Ahlus Sunnah wal Jama’ah mengimani bahwa Allah Azza wa Jalla tidak sama dengan sesuatu apapun juga. Hal itu karena tidak ada yang serupa, setara dan tidak ada yang sebanding dengan-Nya Azza wa Jalla, serta Allah tidak dapat diqiaskan dengan makhluk-Nya.

      Allah Subhanahu wa Ta'ala dalam menuturkan Sifat dan Asma’Nya, memadukan antara an-Nafyu wal Itsbat (menolak dan menetapkan) Maka Ahlus Sunnah wal Jama'ah tidak menyimpang dari ajaran yang dibawa oleh para Rasul, karena itu adalah jalan yang lurus (ash-Shiraathal Mustaqiim), jalan orang-orang yang Allah karuniai nikmat, yaitu jalannya para Nabi, shiddiqin, syuhada dan shalihin.
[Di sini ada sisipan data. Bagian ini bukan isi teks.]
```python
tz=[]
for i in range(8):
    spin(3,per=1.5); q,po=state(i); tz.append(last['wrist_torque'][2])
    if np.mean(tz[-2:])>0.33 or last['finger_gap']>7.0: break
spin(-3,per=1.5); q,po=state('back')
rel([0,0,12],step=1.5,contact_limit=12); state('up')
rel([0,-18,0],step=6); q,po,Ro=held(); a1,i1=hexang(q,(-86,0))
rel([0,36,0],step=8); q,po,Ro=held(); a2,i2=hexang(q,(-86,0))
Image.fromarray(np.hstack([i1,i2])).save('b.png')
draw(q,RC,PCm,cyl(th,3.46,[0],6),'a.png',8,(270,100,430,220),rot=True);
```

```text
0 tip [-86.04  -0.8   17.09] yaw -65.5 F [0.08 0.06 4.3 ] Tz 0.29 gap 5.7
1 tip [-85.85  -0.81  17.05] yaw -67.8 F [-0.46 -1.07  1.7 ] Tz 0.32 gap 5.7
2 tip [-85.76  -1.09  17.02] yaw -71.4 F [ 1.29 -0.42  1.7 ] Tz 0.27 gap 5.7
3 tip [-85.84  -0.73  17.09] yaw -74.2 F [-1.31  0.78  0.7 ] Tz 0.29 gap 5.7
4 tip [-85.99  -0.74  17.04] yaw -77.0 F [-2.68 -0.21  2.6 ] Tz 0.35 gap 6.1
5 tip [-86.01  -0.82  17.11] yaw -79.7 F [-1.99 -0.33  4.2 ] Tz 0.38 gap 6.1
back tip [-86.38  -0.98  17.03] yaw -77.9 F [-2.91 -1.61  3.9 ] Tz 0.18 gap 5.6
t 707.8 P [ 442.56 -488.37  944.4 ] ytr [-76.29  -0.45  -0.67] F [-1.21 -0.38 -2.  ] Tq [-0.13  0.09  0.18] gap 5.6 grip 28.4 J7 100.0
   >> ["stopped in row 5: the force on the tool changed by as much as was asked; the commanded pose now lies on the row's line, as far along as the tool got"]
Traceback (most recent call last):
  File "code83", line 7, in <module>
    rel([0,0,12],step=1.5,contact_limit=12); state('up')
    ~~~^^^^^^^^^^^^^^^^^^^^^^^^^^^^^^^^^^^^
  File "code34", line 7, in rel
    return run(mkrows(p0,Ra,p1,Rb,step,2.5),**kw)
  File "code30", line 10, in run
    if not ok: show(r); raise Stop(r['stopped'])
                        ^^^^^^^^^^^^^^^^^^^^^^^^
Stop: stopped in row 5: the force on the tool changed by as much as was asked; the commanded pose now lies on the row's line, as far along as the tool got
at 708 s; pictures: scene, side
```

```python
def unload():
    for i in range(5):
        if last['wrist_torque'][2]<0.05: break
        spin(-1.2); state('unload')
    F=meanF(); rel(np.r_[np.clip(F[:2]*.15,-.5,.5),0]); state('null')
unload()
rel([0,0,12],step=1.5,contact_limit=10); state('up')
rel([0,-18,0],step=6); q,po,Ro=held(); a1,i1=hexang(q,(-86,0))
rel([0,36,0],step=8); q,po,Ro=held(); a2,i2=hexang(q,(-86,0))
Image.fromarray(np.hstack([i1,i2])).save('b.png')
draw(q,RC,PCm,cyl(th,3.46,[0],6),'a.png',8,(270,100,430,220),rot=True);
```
IV.             KESIMPULAN

 Ilmu tauhid ialah ilmu yang membicarakan tentang cara-cara menetapkan akidah agama dengan mempergunakan dalil-dalil yang meyakinkan, baik berupa dalil aqli, dalil naqli, ataupun dalil wijdani.
Tauhid al-Rububiyah adalah diambil dari salah satu nama Allah al-Rabb, yang memiliki beberapa makna yaitu : pemeliharaan, pengasuh, pendamai, pelindung, penolong dan penguasa. Tauhid uluhiyyah adalah menyakini bahwa tiada tuhan selain Allah SWT.Ini juga merupakan hasil lain keyakinan alamiah-warisan dalam diri manusia.Jika eksistensi kita berasal dari Allah Swt.,pengaturan dan pengarahan hidup kita diserahkan kepada-Nya. Sedangkan Tauhid al Asma wa al Sifat adalah penetapan dan pengakuan yang  kokoh atas nama-nama dan sifat-sifat Allah SWT yang luhur berdasarkan petunjuk Allah SWT dalam Al-Quran dan petunjuk rasulullah dalam sunnahnya.
V.                PENUTUP
Demikianlah makalah yang telah kami susun, semoga bermanfaat bagi pembaca dan pemakalah sendiri. Dan semoga apa yang kita diskusikan dapat menambah rasa syukur kita kepada Allah dan menambah pengetahuan kita. Kami menyadari masih banyak salah dalam penyusunan makalah ini, untuk itu kami mengharap kritik dan saran yang membangun. Terima kasih
DAFTAR PUSTAKA
Teungku Muhammad Hasbi ash-Shiddieqy, Sejarah dan Pengantar Ilmu Tauhid atau Ilmu Kalam,Semarang: Pustaka Rizki Putra, 2009.


H.A. Malik Ahmad, Tauhid Membina Pribadi Muslim dan Masyarakat,Jakarta: Al-Hidayah, 1980.
Abd Al- ‘Aziz Al –Muhammad As- Salman,Tanya Jawab Masalah Aqidah,Jakarta:Binamenteng Rayaperdana,1986.
Syaikh ja’far subhani,Tauhid dan syirik,Bandung:Mizan,1987.

Muhammad Taqi Mishbah Yazdi,Filsafat Tauhid,Bandung:Arasy,1424 M.









[1] Muhammad Abduh, Risalah Tauhid
[2] Zainudin, Ilmu Tauhid Lengkap, (Jakarta: Rineka Cipta. 1996), h. 1.
[3] Teungku Muhammad Hasbi ash-Shiddieqy, Sejarah dan Pengantar Ilmu Tauhid atau Ilmu Kalam, (Semarang: Pustaka Rizki Putra, 2009), h. 1.
[4] H.A. Malik Ahmad, Tauhid Membina Pribadi Muslim dan Masyarakat, (Jakarta: Al-Hidayah, 1980 M), cet.        4. h.33.
[5]  ‘Abd Al- ‘Aziz Al –Muhammad As- Salman,Tanya Jawab Masalah Aqidah,(Jakarta:Binamenteng Rayaperdana,1986), cet. 1. h.23.
[6]  Syaikh ja’far subhani,Tauhid dan syirik,(Bandung:Mizan,1987),  h. 17.
[7]  Ibid. hlm.  19 


[8] Ibid. h. 43
[9] Muhammad Taqi Mishbah Yazdi,Filsafat Tauhid,(Bandung:Arasy,1424 M), cet. 1. h. 62.